Ramadan - a guide for non-Muslims
What is special about Ramadan?
What happens during Ramadan?
Throughout Ramadan, families get together to share food and company in the evenings and night-time, and the emphasis is always on reflection, prayer and charity. Ramadan is not a commercialised festival.
Extra tips for Gulf travelers:
Dress code during Ramadan is more restrained. Legs, shoulders and arms should be covered. In stricter quarters, even the wearing of jewellery is frowned upon, though this is not universal.
Alcohol outlets (if any) usually remain closed throughout the month. In Dubai, hotel bars open in the evenings (after Iftar) but with no live music. The Filipino bands are often allowed home for the month. In stricter states, bars are closed for the whole month, even for residents (though minbars may be stocked).
Lewd or offensive gestures or speech, never popular in Islam, are particularly to be avoided during this month when people are trying to keep their minds pure. But that's always good advice!
Some tips for non-Muslims
If you live in an Islamic country (I live in Qatar), Ramadan is enshrined in law; it is not simply a religious option. You are not obliged to fast, but you are required to respect the traditions. Here are some tips to avoid accidental offence:
- Take a good breakfast in the privacy of your apartment before venturing out for the day. If you must have lunch, take a packed lunch and find a private place to eat it. Better still, try to do without. Most of us carry a few extra pounds anyway.

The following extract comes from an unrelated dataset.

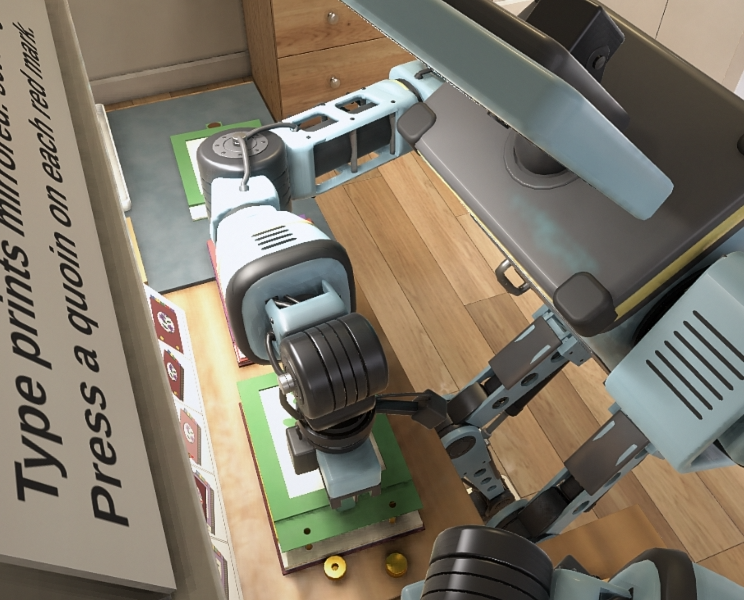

- Don't snack - avoid coffees, sweets, gum, etc. during the day. Most of this is habit, rather than necessity, so it's a good discipline. You'll want to drink water. Try to find a private place.
- Try not to smoke. If you really must, find a private place, but also consider why you must!

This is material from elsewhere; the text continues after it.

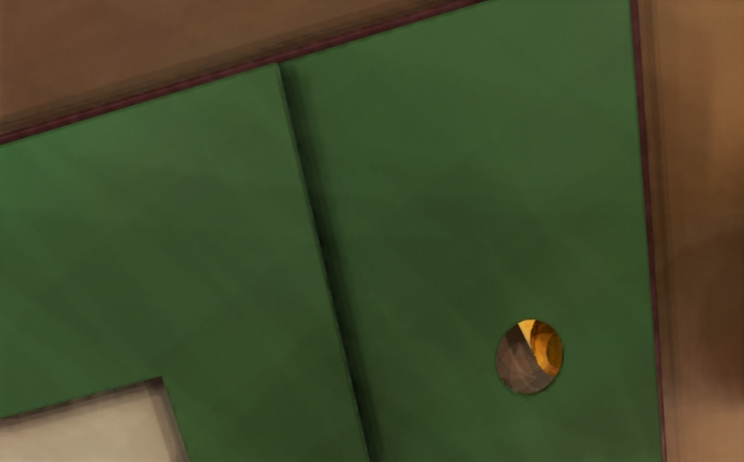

Postscript - tips on fasting
- For your per-dawn meal, choose slow energy release foods like pasta, rice or whole meal bread. Avoid empty calories (sugar and sweets) and avoid fried or heavily salted foods that will make you thirsty all day. Drink plenty of water with this meal.
- During the day, unless you wish to be very strict with yourself as a discipline, drinking water is better for your health than doing without, especially in hot countries. Dehydration is not good for the body.
- When you break your fast at sunset, take a little fruit and water first (dates are traditionally served) to take the edge off your hunger. Then take dinner later in the evening.
- Go to bed early as you will be rising early to eat. Sleep deprivation has no health advantages.
Ramadan Kareem! And thanks for reading.